天理教と「気働き文化」の弊害

 (熊田註;天理教分教会長の)廣岡さんが「実は五年前に(熊田註;統合失調症者の自助グループ浦河べてるの家」に)来たときに一番驚いたのが『安心してサボれる職場づくり』という理念なんですよ」と話しだした。「サボる」というのは一般的にマイナスイメージがつきまとう。しかし、これを積極的に取り入れ、そのなかで皆が生き生きと作業している。その姿を目にしたとき、心の病は頑張れない病気だと分かっていながら、自分の無意識のうちにあった、教会で預かっている(熊田註;精神疾患の)人たちへの「頑張って徳を積んでもらわねば」という思いが“無理強い”だったことに気づいた。そのことを意識するようになってからその人たちの表情が柔らかくなったのだという(天理教機関誌『みちのとも』2012年9月号、天理教道友社、p.31)。
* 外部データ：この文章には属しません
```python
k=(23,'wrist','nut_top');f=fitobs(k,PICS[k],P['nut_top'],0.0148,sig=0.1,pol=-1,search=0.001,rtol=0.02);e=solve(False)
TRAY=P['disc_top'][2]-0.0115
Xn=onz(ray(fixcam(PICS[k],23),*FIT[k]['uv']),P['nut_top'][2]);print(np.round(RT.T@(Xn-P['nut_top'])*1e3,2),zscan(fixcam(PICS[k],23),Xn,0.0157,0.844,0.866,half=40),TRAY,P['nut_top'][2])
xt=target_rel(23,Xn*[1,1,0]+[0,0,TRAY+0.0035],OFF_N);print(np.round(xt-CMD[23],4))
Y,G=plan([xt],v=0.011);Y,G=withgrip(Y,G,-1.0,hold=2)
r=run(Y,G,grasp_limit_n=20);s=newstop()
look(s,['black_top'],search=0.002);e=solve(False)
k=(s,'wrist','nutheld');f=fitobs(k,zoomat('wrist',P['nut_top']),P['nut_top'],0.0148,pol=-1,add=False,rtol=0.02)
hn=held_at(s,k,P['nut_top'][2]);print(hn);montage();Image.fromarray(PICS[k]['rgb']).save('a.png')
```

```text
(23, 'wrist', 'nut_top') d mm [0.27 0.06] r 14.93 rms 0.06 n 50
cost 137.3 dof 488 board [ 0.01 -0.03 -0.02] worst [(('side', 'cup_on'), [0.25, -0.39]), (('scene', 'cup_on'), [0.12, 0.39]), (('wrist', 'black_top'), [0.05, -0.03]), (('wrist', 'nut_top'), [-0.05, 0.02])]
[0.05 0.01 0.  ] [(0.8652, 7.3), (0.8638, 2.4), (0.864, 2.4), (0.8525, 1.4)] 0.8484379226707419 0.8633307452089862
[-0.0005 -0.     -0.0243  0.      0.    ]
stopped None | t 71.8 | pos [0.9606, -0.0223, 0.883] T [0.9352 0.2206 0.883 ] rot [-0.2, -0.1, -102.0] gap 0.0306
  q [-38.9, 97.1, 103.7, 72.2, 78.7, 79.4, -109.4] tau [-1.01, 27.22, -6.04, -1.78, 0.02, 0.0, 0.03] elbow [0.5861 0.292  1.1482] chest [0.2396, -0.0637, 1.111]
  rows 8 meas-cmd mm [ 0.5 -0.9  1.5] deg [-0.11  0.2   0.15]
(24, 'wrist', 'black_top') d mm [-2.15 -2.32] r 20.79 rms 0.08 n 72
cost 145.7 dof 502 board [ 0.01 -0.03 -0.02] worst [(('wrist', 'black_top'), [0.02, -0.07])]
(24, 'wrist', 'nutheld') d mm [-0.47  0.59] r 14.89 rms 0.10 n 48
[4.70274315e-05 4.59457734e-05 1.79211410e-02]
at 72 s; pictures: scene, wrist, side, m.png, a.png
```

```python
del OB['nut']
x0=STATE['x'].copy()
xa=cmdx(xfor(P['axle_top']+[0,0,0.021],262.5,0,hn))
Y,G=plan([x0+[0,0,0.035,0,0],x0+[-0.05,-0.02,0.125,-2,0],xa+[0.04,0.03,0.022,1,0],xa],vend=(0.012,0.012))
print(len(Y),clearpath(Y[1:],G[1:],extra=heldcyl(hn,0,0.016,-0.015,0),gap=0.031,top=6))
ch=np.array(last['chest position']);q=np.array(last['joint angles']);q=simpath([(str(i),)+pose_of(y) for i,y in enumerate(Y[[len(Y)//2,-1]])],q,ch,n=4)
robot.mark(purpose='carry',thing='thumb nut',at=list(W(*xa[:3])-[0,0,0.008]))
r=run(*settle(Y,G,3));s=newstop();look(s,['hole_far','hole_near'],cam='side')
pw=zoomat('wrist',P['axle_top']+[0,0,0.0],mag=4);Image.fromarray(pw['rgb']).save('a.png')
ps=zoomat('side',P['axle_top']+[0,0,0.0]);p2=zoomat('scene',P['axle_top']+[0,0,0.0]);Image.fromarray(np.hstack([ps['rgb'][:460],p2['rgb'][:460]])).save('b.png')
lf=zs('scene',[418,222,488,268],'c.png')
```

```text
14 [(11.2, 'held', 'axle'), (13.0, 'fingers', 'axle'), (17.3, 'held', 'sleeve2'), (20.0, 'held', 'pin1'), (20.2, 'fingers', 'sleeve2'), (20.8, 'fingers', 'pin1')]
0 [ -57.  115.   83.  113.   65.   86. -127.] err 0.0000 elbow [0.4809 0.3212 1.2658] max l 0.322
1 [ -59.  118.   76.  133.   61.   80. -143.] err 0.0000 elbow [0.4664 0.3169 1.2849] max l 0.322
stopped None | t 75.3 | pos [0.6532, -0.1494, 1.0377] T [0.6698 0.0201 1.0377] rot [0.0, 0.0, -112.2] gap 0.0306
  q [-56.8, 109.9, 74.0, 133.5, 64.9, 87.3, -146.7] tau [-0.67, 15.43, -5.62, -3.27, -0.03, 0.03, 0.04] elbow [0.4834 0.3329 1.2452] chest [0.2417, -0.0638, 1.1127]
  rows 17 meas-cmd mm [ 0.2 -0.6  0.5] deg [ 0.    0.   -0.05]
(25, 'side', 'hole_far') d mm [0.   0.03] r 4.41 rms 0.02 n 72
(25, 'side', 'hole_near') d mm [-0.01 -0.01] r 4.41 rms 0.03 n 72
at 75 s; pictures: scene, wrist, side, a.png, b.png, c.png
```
天理教は、「はたらくとは、はたはたをらくにすることなり」と、精神科医中井久夫のいう日本人の「気働き文化」(『精神科治療の覚書』日本評論社、1982年)を説く典型的な宗教教団です。中井は、日本人の「気働き文化」が、精神疾患の患者が社会復帰しようとする際に、しばしば厚い壁となっていることを指摘しています。この話は、天理教の分教会長が、「気働き文化」の弊害に気づいたエピソードだと思われます。